Cause: Timing conflicts, and unexpected behaviour of
aria-life=”assertive”
Solution: Only use
aria-live=”polite”
, enforce timing of actions so that focus change occurs, then after a delay (25ms) the aria-live
text is changed. This gets the screen-reader to start reading the new focus text, then see the announcement, which it will read out after it’s done reading the elementNVDA and partial/atomic announcements
When using
aria-live
you can optionally use aria-atomic=”true|false”
. True will cause the entire text to be read out, false (the default) will only be the changed text. NVDA was reading out weird parts of the changes when non-atomic (eg: “Proficient” to “Partially Proficient” was read as “artially P”). When atmoic, it would occasionally read the whole text four times.
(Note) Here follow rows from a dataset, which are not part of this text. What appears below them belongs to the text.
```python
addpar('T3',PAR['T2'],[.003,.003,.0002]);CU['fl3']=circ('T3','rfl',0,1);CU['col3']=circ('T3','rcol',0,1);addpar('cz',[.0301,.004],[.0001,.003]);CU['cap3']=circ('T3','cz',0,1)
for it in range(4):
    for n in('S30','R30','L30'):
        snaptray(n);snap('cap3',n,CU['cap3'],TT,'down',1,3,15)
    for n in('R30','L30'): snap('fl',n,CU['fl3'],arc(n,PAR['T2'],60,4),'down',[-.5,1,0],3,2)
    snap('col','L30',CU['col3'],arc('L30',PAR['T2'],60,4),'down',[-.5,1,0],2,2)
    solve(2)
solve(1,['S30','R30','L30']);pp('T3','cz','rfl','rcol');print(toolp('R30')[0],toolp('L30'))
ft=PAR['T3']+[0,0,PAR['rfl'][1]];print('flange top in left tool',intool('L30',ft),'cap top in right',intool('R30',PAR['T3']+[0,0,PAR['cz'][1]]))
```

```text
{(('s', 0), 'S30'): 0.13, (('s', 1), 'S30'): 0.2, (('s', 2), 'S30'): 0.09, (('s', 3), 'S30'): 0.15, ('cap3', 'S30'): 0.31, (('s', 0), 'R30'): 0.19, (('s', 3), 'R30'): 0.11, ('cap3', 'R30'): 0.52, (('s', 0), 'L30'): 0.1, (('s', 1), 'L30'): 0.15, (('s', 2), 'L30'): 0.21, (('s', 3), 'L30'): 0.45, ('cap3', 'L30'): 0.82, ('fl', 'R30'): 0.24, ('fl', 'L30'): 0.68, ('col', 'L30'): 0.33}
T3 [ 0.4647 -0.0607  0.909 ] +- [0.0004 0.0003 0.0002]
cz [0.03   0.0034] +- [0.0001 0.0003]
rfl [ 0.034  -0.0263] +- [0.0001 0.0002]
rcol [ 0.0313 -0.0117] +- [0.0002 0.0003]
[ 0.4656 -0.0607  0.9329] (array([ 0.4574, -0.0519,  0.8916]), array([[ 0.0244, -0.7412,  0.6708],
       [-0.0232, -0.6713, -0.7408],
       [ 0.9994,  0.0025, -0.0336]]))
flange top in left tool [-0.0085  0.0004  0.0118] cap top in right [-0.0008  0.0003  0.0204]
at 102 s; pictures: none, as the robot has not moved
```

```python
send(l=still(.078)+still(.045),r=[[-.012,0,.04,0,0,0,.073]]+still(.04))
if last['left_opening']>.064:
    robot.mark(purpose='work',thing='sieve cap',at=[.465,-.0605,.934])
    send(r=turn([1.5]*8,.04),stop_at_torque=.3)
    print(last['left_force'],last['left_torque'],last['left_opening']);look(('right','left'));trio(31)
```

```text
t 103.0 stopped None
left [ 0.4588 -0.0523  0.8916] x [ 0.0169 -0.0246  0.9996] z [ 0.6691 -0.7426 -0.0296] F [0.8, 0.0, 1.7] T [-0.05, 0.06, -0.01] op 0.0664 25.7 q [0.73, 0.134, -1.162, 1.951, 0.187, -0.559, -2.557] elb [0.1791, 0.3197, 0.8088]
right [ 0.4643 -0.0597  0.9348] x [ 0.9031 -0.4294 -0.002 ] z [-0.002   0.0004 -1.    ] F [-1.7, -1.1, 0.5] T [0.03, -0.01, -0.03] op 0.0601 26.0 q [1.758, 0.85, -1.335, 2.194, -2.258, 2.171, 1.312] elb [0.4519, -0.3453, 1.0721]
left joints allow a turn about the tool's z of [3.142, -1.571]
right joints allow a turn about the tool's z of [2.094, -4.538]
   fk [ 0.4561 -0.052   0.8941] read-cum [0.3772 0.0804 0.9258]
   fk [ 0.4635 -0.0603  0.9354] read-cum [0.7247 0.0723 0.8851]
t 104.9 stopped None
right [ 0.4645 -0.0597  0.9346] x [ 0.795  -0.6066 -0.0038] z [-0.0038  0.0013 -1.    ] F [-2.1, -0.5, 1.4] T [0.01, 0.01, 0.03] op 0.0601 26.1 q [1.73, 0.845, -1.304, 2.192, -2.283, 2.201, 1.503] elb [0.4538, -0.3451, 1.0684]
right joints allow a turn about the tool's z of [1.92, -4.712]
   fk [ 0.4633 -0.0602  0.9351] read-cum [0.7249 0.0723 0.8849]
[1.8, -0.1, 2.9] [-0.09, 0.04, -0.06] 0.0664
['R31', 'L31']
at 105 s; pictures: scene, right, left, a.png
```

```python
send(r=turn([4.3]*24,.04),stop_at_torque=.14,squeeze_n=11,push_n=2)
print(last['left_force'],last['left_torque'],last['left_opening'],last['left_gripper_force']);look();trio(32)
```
Cause: Parts of the text changing, rather than the entire text changing at once
Solution: Used a directive to emulate atomic changes that clears the text, then adds the new text a moment later. This directive made announcements in general much easier later on.
Tips & Tricks
-
Pay attention to focus
-
Where is it? Where should it be? Does it make sense?
-
Does the order make sense?
-
Should what you’re focusing on really be able to receive focus?
-
Is everything that should be focusable, focusable?
-
When removing an element, always make sure focus is moved elsewhere
-
Know the difference between DOM, Semantic, and Visual order
-
Or, as W3C calls it, a Meaningful Sequence
-
Have appropriate labels & descriptions
-
Include descriptions/summaries for non-sighted users that describe complicated elements
-
Use
title
,aria-label
,aria-labelledby
,aria-describedby
,<label>
,<legend>
, or other appropriate tags & attributes to provide further or alternate text for items on the page -
Be succinct in your messages and details
-
The longer the text being read out, the quicker your user will get bored and tell their screen reader to shut up
-
The more time someone has to spend listening to what you wrote, the less time they’ll have to get work done
-
Use native HTML elements whenever possible (eg: use a real radio button)
-
Native HTML controls have a lot of roles and semantics that make them just work
-
Custom-made controls will have to recreate everything native HTML elements do
-
Use the Mozilla Developer Network (MDN) site when you’re looking up HTML, CSS, or JavaScript documentation
-
Much better, more accurate, and more thorough reference than that other site that makes you think they’re with the W3C
-
When googling anything, use “MDN {what you’re looking for}”
-
Use label elements for your form controls
-
Make your page accessible from the beginning
-
Don’t try to add it later. It’s not going to work
-
Make it part of your original design
Conclusion
There’s a lot you can do to make your page accessible, both to mouse, keyboard-only, screen-reader users, and more. The W3C’s WAI-ARIA specifications detail a lot of what you should do, and they’ve release a nice WAI-ARIA Authoring Practices guide to help you out. I suggest anyone who’s looking to do web development at least skim the specs and practices, as you’ll learn a lot.
The biggest things I learned from all of this is to consider accessibility as part of your basic design. Don’t leave it until the end of your project and hope it’ll just work. It may not be easy, or even possible, to make a perfect experience, but it’s worthwhile. While some changes may only benefit a small subset of your users, others will benefit all your users.